Sergio
Rodríguez Gelfenstein
Una verdadera
preocupación por la situación de seguridad manifestaron los mandatarios
centroamericanos durante la reciente reunión Cumbre del Sistema de Integración
Centroamericano (SICA) realizada en San José Costa Rica el pasado 20 de
febrero, a la que asistió en su calidad de observador el presidente mexicano
Enrique Peña Nieto.
Los Jefes de
Estado tienen razones para tal zozobra. Un informe del Banco Mundial fechado en Washington en abril
de 2011 alertaba sobre la posibilidad de que la región centroamericana fuera
afectada de manera creciente por una espiral de violencia y criminalidad,
que además de las pérdidas humanas
podría generar graves consecuencias en
términos económicos. El informe dice que en términos de seguridad pública, seguridad
ciudadana y de salud, este flagelo podría significarle a la región un costo de
hasta un 8% de su PIB, lo cual resulta muy alto si se compara con sus índices
de crecimiento económico.
El informe afirma que “Las tasas de criminalidad en El Salvador,
Guatemala y Honduras están entre las cinco más altas de América Latina.
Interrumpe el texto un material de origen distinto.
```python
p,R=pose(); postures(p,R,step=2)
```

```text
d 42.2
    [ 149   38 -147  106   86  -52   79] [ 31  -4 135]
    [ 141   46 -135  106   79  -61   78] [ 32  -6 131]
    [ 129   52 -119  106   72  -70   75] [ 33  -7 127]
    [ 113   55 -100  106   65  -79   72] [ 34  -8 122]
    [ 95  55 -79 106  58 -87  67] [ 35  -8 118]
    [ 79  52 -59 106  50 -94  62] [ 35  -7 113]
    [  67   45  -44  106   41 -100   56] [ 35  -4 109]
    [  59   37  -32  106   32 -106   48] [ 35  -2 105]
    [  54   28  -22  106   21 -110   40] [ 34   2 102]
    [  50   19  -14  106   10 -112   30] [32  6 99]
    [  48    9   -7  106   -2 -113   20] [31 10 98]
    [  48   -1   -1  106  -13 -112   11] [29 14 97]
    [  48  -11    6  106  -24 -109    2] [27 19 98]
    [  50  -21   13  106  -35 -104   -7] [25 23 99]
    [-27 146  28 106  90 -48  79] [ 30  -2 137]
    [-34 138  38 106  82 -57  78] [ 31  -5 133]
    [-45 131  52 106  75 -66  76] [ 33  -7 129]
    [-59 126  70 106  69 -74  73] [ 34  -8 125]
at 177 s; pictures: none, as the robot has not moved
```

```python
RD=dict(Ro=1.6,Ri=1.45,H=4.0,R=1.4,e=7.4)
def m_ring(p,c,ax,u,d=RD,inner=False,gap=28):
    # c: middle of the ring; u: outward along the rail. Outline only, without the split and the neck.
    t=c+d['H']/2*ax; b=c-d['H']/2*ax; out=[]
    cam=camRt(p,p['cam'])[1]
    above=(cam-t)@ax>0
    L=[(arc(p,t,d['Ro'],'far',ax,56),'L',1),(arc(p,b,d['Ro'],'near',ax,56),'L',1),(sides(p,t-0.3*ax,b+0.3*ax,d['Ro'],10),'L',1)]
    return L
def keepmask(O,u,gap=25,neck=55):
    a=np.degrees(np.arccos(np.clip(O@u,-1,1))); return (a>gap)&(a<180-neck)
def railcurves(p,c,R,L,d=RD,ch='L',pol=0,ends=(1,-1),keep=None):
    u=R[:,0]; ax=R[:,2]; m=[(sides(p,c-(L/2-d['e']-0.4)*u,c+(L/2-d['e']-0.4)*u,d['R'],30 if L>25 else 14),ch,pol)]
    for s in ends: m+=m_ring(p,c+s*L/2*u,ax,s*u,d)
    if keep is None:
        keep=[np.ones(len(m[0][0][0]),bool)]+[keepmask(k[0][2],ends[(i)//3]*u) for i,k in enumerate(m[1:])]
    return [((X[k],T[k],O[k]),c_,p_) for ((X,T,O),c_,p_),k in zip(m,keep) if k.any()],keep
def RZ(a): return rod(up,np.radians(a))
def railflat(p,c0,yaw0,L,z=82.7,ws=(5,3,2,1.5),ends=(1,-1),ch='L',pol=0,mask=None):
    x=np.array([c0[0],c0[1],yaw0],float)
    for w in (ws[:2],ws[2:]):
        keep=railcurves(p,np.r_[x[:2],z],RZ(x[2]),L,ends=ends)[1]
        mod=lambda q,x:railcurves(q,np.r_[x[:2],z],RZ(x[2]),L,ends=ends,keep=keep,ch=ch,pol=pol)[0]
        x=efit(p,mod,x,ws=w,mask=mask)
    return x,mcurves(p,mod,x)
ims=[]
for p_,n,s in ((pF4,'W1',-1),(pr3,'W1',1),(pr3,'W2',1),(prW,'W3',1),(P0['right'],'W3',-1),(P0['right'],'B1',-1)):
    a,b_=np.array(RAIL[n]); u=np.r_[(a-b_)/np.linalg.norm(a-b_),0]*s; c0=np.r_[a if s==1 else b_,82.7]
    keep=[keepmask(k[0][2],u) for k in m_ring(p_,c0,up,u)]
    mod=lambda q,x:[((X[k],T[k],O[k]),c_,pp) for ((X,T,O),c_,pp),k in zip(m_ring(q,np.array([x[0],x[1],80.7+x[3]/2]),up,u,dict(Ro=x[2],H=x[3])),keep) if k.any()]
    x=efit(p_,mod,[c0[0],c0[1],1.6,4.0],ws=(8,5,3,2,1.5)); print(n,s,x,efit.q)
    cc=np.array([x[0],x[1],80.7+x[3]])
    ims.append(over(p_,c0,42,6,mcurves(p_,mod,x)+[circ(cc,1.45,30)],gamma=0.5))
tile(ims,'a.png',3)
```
En los
otros tres países de la región –Costa Rica, Nicaragua y Panamá– los niveles de
criminalidad y violencia son mucho más bajos, pero un alza reciente ha generado
bastante preocupación”.
Además, de los factores antes mencionados, la criminalidad afecta
a esos países, al desalentar la inversión y obligarlos a utilizar las finanzas
del Estado para fortalecer la seguridad pública, cuando se podría estar usando
en el fomento y desarrollo de la economía. Según el especialista en desarrollo
social Rodrigo Serrano-Berthet, además del debilitamiento de las instituciones
públicas, “la violencia impacta en todos los aspectos de la vida
centroamericana".
En esa medida, el 71% de los centroamericanos identifica al
crimen como la principal amenaza a su bienestar. Por ello, se hace necesario el enfoque
regional que se puso de manifiesto como
eje en el discurso de todos los asistentes a la cumbre regional de San José.
Sin embargo, existen
contradicciones entre el diagnóstico que se hace a partir de las estadísticas
de la criminalidad y el discurso encaminado a buscar soluciones y respuestas a
las interrogantes que surgen. Los especialistas opinan que la acción represiva
por sí sola no basta para luchar contra
la delincuencia, también se hace necesario esbozar actividades de prevención,
reformas al sistema judicial, leyes de control de las armas de fuego y
programas que incorporen a la juventud a labores que los alejen del
delito.
Cifras arrojadas por el informe antes mencionado muestran que en
2007 había 4,5 millones de armas de fuego en la región, la enorme mayoría
ilegal y frecuentemente utilizada en crímenes violentos. Así mismo, la cifra
superior de víctimas de homicidio son hombres
jóvenes de entre 15 y 34 años de edad. Esto hace que hoy por hoy la violencia
juvenil y las pandillas sean uno de los problemas fundamentales de América
Central, donde se calcula existen 900 pandillas o maras, con un total de 70.000
miembros.
No obstante estas cifras,
las pandillas juveniles no parecen ser las principales culpables de la alta
criminalidad en estos países, en
especial en El Salvador, Honduras y Guatemala las evidencias permiten afirmar
que ellas son culpables de una pequeña
parte de la violencia, la que según algún fuentes no rebasa el 15% de los homicidios.
Ello induce a pensar que
el otro gran azote de la región: el narcotráfico, es el responsable real de la
ola de criminalidad, violencia y muerte que afecta al istmo. El narcotráfico ha sido el causante
de una cultura de violencia que se ha entronizado en Centroamérica, desde que
su espacio en sus áreas marítima, aérea y terrestre ha sido utilizado por las
bandas criminales como ruta principal en su tránsito hacia Estados Unidos, el mayor mercado demandante de droga del
mundo. Según cifras de la Organización de Naciones Unidas (ONU) el territorio centroamericano es usado como
trayecto del 90% de la cocaína que se produce en Colombia y otros países
sudamericanos y que los carteles mexicanos llevan a Estados Unidos.
Pero éste no es el único
mal que aqueja a la región, las migraciones ilegales y los robos, chantajes,
violaciones, extorsiones y asesinatos que sufren decenas de miles de
ciudadanos, sobre todo en su paso por México hacia el norte, marcan un punto
recurrente de violencia que deja destrucción y muerte en toda el periplo.
La invitación a la Cumbre
del SICA del presidente mexicano conllevaba un alerta desesperado que se
manifestó en las palabras de la presidenta de Costa Rica, Laura Chinchilla,
anfitriona del magno evento al decir que “la realidad de la interdependencia
entre México y los países del SICA es hoy más orgánica y compleja que nunca.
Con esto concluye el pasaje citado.